Nicolás Maduro
El autobusero audaz
Nicolás Maduro (Caracas, 1962) ha dado esta semana un paso más hacia el desastre, hacia su conversión definitiva en paria internacional que no es consciente de la mala opinión que se tiene de él en el mundo civilizado. Lo ha hecho expulsando de esa Venezuela que dirige con mano de hierro (y cerebro de mosquito) a la embajadora de la Unión Europea, donde ya no se le tenía mucho aprecio por tirano y gañán y a la que ha obligado a tomar las justas represalias diplomáticas. Como tiene al ejército de su parte, al antiguo autobusero reciclado en caudillo le parece que puede hacer lo que se le antoje con su pueblo y con las potencias extranjeras (coincidiendo con la salida de pata de banco de la expulsión de la representante de la UE, la ha tomado un poco más con Juan Guaidó y la oposición en general, a la que ha aplicado una nueva sesión de su tradicional terapia de choque). Parece darle lo mismo que la población se le fugue a manadas, quizás porque se le sigue apareciendo su antecesor, el difunto Hugo Chávez, en forma de pajarico para susurrarle al oído que lo está haciendo muy bien. Tal vez el día en que haya que importar petróleo se dé cuenta de que no es ni un caudillo providencial ni el sucesor ideal de Chávez, quien, aunque también era un rato bestia, tenía más carisma y no concentraba a tanto inepto en el gobierno de la nación.

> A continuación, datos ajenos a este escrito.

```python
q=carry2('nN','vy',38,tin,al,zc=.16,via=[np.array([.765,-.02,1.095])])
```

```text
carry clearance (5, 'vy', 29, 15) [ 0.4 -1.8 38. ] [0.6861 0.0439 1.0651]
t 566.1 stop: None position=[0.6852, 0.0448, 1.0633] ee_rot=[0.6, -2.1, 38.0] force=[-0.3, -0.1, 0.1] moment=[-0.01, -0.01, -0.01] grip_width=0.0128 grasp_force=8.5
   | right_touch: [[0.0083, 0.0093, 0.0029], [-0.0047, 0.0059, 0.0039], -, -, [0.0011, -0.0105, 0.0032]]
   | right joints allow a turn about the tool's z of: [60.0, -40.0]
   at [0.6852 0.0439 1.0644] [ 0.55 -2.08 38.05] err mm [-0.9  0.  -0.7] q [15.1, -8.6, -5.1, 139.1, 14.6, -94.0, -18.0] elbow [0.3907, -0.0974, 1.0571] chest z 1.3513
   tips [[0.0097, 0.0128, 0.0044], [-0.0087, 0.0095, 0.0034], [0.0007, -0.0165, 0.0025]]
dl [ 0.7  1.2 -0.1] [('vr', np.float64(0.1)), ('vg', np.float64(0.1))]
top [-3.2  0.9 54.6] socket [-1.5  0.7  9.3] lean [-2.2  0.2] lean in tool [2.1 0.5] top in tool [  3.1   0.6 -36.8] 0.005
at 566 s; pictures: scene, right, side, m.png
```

No negaré que empezar conduciendo un autobús en Caracas y acabar de presidente del país es una gesta que no está al alcance de cualquiera, aunque la receta que siguió Maduro para conseguirlo es de una sencillez aplastante: le bastó con convertirse en la sombra de Chávez, en su sicofante número uno, para escalar hasta lo más alto, donde, a este paso, se puede quedar hasta que las ranas críen pelo (o los militares se le reboten). Como político es desastroso y como ideólogo socialista, una broma de mal gusto que solo entiende Pablo Iglesias. Pero mientras los milicos le obedezcan --no se sabe si por lealtad o por dinero y prebendas--, el hombre va a estar haciendo como que dirige una potencia petrolífera hasta el día del juicio.
La comunidad internacional está teniendo mucha paciencia con Nicolás Maduro, aunque se le percibe justamente como un grano en el culo de la democracia y un tiranuelo de parodia. Pero yo de él no tensaría mucho la cuerda, ni con Europa ni con los Estados Unidos. Romper relaciones diplomáticas con la UE no es una iniciativa muy inteligente, pero, ¿acaso lo es alguna de las que salen de su prodigioso caletre o del de sus ejemplares ministros, ministrillos, subsecretarios y subsecretarillos? Maduro acabará cayendo y los que le aplaudían echarán pestes de él por haber convertido Venezuela en un erial, pero, de momento, ante una oposición desunida y una comunidad internacional con problemas más urgentes que resolver, aún puede hacerse el sueco unos años más. Sobre todo, si se esfuerza en pasar desapercibido --como hace en Nicaragua Daniel Ortega, del que ya ni se habla en la prensa-- y deja de dar la nota con numeritos como el de la expulsión de la representante de la UE en Venezuela.